Christianno

Personal information
- Full name: Christianno Andrey de Araújo Vieira
- Date of birth: 29 September 1991 (age 34)
- Place of birth: Rio de Janeiro, Brazil
- Height: 1.84 m (6 ft 0 in)
- Position: Left back

Team information
- Current team: EC Pelotas

Youth career
- 2007–2010: Flamengo
- 2011: Avaí

Senior career*
- Years: Team / Apps / (Gls)
- 2012: Flamengo de Guarulhos / 3 / (0)
- 2012–2013: Mogi Mirim / 8 / (0)
- 2013: Paulista / 0 / (0)
- 2014–2016: Bangu / 13 / (1)
- 2014: → Vila Nova (loan) / 30 / (4)
- 2015: → Vasco da Gama (loan) / 37 / (0)
- 2016: Sport / 4 / (0)
- 2016: Marítimo / 0 / (0)
- 2016: Vila Nova / 5 / (0)
- 2016: Boavista / 10 / (0)
- 2017: Luverdense / 2 / (0)
- 2017: Boa Esporte / 10 / (1)
- 2018: Boavista / 6 / (0)
- 2019–2020: America RJ / 7 / (1)
- 2020: Botafogo PB / 14 / (0)
- 2021: America RJ / 5 / (1)
- 2021: Paraná / 8 / (0)
- 2021–2022: São Caetano / 11 / (1)
- 2023: São José EC / 0 / (0)
- 2023: EC São Luiz
- 2024–: EC Pelotas

= Christianno =

Brazilian footballer (born 1991)

Christianno Andrey de Araújo Vieira (born 29 September 1991), simply known as Christianno, is a Brazilian footballer who plays as a left back for EC Pelotas.

==Career==

===Flamengo de Guarulhos===

Christianno made his league debut against Sertãozinho on 29 March 2012.

===Mogi Mirim===

Christianno made his league debut against Cerâmica on 24 June 2012.

===Paulista===

Christianno scored on his debut in the Copa Paulista against Ituano on 20 July 2013, scoring in the 90th+2nd minute.

===Bangu===

Christianno made his league debut against Friburguense on 18 January 2014.

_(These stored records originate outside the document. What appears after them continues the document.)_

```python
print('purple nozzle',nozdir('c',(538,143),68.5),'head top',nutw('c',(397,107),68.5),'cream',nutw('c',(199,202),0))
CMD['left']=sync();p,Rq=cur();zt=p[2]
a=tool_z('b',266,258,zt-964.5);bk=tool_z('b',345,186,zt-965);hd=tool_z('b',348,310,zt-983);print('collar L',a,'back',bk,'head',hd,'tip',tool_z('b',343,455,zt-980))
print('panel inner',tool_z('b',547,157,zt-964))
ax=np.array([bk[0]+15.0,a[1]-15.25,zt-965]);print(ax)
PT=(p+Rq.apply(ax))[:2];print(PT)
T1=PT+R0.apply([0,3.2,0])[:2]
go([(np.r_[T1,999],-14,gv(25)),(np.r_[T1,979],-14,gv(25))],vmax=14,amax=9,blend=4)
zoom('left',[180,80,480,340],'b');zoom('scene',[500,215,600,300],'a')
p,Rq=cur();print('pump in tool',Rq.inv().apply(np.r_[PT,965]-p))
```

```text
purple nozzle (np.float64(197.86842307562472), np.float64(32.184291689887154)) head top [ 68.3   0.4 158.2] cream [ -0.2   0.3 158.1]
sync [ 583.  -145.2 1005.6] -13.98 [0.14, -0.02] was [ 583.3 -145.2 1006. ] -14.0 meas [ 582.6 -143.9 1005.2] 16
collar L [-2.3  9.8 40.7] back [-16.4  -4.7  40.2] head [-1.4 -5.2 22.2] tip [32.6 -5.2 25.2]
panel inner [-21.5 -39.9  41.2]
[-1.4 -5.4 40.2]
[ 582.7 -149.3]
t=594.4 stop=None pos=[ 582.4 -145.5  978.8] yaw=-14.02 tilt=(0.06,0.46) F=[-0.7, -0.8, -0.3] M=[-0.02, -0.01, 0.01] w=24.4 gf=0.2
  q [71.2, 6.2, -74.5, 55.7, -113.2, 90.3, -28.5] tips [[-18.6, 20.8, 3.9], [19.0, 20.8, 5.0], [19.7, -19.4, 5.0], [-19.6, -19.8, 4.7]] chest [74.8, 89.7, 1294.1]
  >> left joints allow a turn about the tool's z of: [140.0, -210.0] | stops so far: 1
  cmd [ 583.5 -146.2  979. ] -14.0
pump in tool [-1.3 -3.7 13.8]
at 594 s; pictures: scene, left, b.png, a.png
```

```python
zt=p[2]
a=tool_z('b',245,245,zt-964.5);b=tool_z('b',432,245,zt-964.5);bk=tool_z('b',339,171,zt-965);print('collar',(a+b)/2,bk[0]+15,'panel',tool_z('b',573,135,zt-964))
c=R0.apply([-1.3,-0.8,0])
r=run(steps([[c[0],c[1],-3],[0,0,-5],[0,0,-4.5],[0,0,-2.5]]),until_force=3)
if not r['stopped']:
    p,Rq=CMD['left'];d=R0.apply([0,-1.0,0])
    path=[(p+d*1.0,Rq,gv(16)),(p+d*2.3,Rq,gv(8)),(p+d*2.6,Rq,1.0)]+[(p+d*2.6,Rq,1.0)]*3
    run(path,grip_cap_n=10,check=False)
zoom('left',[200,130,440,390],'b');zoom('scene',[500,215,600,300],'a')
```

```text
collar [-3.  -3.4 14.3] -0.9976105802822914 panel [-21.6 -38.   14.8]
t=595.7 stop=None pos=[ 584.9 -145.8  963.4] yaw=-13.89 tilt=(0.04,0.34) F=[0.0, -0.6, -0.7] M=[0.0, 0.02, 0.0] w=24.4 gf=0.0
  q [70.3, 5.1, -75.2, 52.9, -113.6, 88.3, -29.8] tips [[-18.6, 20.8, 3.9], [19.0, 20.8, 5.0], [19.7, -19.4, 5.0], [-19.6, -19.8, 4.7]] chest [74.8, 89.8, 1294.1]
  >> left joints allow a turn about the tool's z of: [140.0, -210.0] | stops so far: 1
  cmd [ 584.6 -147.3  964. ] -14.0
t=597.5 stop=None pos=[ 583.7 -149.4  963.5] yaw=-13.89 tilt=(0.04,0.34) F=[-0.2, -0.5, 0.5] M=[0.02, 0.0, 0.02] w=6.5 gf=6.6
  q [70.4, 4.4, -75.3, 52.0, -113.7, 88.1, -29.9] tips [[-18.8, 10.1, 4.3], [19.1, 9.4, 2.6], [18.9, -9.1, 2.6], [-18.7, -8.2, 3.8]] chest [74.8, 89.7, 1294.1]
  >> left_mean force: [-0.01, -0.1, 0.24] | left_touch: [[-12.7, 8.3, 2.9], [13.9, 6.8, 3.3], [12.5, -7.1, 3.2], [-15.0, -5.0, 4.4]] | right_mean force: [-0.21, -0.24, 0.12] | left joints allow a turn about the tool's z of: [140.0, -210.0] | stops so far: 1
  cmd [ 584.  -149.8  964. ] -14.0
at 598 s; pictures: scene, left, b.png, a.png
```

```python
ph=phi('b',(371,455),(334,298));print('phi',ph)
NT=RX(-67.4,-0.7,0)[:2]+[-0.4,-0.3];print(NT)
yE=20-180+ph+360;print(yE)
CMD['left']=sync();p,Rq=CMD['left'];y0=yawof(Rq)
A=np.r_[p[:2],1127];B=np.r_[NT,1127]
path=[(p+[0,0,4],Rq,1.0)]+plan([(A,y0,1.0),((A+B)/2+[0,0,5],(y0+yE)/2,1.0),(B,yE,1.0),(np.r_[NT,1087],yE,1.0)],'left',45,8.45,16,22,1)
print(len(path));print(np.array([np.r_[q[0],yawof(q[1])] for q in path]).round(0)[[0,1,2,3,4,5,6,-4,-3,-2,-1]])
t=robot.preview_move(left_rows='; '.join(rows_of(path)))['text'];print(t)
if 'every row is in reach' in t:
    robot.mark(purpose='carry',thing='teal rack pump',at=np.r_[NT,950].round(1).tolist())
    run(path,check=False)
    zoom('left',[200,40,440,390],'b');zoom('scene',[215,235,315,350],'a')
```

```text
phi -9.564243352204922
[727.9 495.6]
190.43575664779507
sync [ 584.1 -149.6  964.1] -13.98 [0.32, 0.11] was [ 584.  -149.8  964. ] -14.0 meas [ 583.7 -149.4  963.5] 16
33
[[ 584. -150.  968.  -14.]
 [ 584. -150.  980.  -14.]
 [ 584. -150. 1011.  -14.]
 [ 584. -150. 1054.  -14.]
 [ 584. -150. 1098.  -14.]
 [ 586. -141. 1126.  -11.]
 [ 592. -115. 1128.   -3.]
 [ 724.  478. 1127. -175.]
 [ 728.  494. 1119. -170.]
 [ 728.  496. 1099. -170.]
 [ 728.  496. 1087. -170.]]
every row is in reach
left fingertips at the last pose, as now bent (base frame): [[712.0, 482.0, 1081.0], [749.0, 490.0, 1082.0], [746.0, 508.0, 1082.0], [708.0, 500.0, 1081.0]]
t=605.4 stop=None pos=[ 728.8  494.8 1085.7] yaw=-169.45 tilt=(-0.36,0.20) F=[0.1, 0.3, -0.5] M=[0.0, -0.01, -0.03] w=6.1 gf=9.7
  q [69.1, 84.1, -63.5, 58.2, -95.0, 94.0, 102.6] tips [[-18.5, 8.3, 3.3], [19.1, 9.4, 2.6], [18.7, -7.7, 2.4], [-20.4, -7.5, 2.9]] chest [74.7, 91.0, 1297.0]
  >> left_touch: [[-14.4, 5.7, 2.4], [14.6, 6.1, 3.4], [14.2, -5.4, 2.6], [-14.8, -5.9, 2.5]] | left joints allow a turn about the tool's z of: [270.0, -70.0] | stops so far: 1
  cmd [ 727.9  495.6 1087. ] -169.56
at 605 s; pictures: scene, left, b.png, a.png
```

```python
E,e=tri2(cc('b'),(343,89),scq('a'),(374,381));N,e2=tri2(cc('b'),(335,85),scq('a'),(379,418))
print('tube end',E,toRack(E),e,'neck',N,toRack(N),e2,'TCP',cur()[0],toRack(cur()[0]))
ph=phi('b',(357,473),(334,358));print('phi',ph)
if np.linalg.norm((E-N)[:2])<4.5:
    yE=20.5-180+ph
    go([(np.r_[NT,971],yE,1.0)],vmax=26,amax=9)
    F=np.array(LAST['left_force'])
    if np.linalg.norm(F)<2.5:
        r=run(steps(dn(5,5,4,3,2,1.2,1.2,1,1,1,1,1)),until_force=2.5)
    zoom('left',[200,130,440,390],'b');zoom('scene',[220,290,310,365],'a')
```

===First loan spell at Vila Nova===

Christianno made his league debut against Luverdense on 18 April 2014. He scored his first goal for the club against ABC on 24 August 2014, scoring in the 45th+3rd minute.

===Vasco da Gama===

Christianno made his league debut against Cabofriense on 1 February 2015.

===Sport Recife===

Christianno made his league debut against River on 25 February 2016.

===Marítimo===

On 29 June 2016, Christianno signed a three-year deal with C.S. Marítimo.

===First spell at Boavista RJ===

Christiano made his league debut against Flamengo on 28 January 2017.

===Luverdense===

Christiano made his league debut against Goiás on 8 July 2017.

===Boa===

Christiano made his league debut against Atlético Mineiro on 18 January 2018. He scored his first goal for the club against Villa Nova on 21 January 2018, scoring in the 6th minute.

===Second spell at Boavista RJ===

Christiano made his league debut against Resende FC on 20 January 2019."Boavista RJ vs Resende - 20 January 2019"

===First spell at America RJ===

Christiano made his league debut against Americano on 28 December 2019. He scored his first goal for the club against Americano on 25 January 2020, scoring in the 11th minute.

===Botafogo PB===

Christiano made his league debut against Santa Cruz on 23 August 2020.

===Second spell at America RJ===

Christiano made his league debut against Sampaio Corrêa FE on 16 January 2021. He scored his first goal for the club against Cabofriense on 6 February 2021, scoring in the 64th minute.

===Paraná===

Christiano made his league debut against FC Cascavel on 14 March 2021.

===São Caetano===

Christiano made his league debut against Monte Azul on 26 January 2022. He scored his first goal for the club against Velo Clube on 13 March 2022, scoring in the 24th minute.